The coordination chemistry of Rh(III) porphyrin was outlined by Sadasivan and Fleischer in 1967.199,200 Their Rh(III) porphyrin, obtained by a metallation reaction using [Rh(CO)2Cl]2 and aerial oxidation, was believed to coordinate a labile water molecule which could be displaced by pyridine. A coordinated chloride counterion could be exchanged for azide, cyanide or hydroxide. Work by other groups has demonstrated that six coordinate Rh(III) porphyrins with two identical axial ligands may be generated by reaction of Rh(III)Cl porphyrins (OEP, TPP) with Ag+ to remove the chloride anion, followed by treatment with ligands such as BuNC, PPh2Me and POMe3.201,290 Reaction of Rh(III)Cl porphyrins with organolithium reagents232 or metal carbonylate anions202 afforded organometallic and metal-metal bonded derivatives respectively.

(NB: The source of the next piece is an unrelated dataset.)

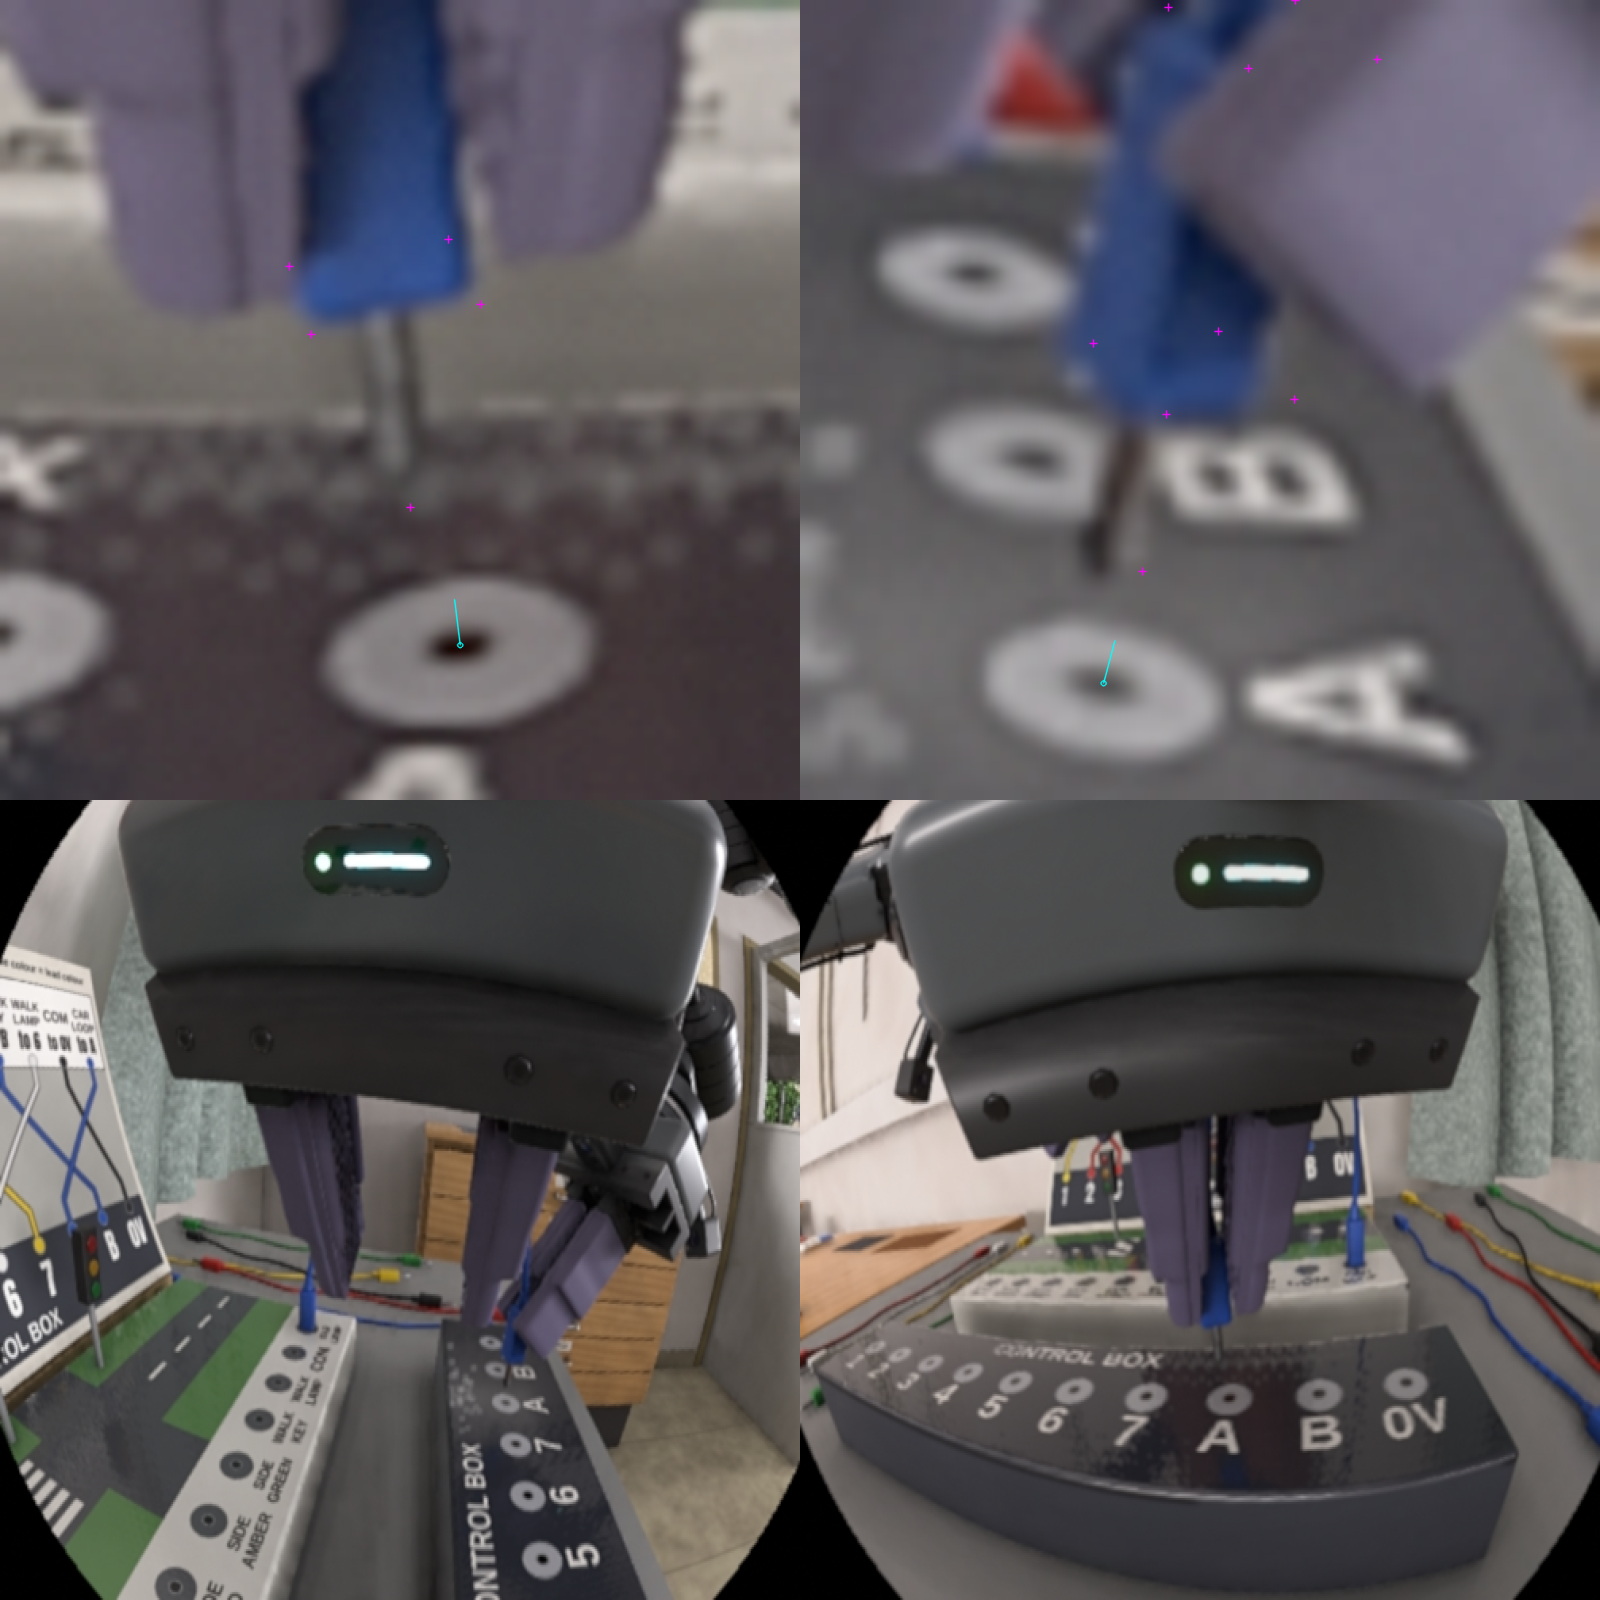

The [(OEP)Rh]+ intermediate formed by treatment of (OEP)RhCl with AgBF4 was found to be active in electrophilic aromatic substitution reactions to afford s-bonded Rh aryl porphyrins.203,204 Reduction of (OEP)RhCl with NaBH4, followed by protonation yields air sensitive (OEP)RhH which on oxidation is converted to a metal-metal bonded Rh(II) dimer.107 These reduced derivatives have been shown to undergo unusual reactions such as CH activation,205,206 but this is outside the scope of this introduction. A summary of the reactions of Rh(III) porphyrins is given in scheme 2.1.

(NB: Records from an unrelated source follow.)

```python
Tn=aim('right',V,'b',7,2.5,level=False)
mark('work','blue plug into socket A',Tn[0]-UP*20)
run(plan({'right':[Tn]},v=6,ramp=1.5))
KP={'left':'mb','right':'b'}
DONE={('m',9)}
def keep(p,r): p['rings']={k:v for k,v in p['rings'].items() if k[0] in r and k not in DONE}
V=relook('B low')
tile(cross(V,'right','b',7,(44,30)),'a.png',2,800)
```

A variety of other synthetically useful transformations have been found to be catalysed by Rh(III) porphyrins. These include cyclopropanation,207-213 enolization,214 olefin oxygenation,215 and borohydride reduction.216,217 The reader is referred to the literature for a discussion of the mechanistic aspects of catalysis, as catalytic applications are not the focus of this thesis.
Reports of structures containing multiple Rh porphyrins are comparatively scarce and are confined to several covalently linked dimers218,219 and the structures already described in chapter 1.101,107,122, 220
Supramolecular applications of Rh(III) porphyrins have been explored by Aoyama and Ogoshi. These workers have reported bifunctional receptors for amino acids and esters which combine coordination of the amine moiety to the Rh centre with hydrogen bonding between hydroxyl groups on the porphyrin periphery and the ester or acid group.221-223 Binding of amino acids to Rh(III)Cl porphyrins was sufficiently strong to be effectively irreversible, however organometallic derivatives (figure 2.1) bound amino acids reversibly. Binding of nucleobases was also studied.224,225
The use of Rh(III) porphyrin as a coating on quartz crystal microbalances for sensing the volatile products of food spoilage has been investigated.226,227 Such microbalances were found to be sensitive to amines and sulfur compounds, although there were some inconsistencies in the results. From this evidence alone it is not possible to determine whether axial coordination of the analyte to the porphyrin was responsible for the sensor response.
Rh(III) porphyrins seemed attractive for preparation of self assembled structures due to the facile replacement of a weakly coordinated solvent molecule with a tightly bound nitrogen donor ligand. The diamagnetic nature and slow exchange kinetics of the resulting complexes facilitates solution characterization by NMR spectroscopy. The work of Aoyama and Ogoshi221 indicated that carboxylic acids would not interfere with amine binding to Rh(III), thus offering the potential for binding of another metal to a free acid group. In this chapter work is presented on the assembly and characterization of structures in the solution and solid state using Rh(III) porphyrin axial coordination chemistry.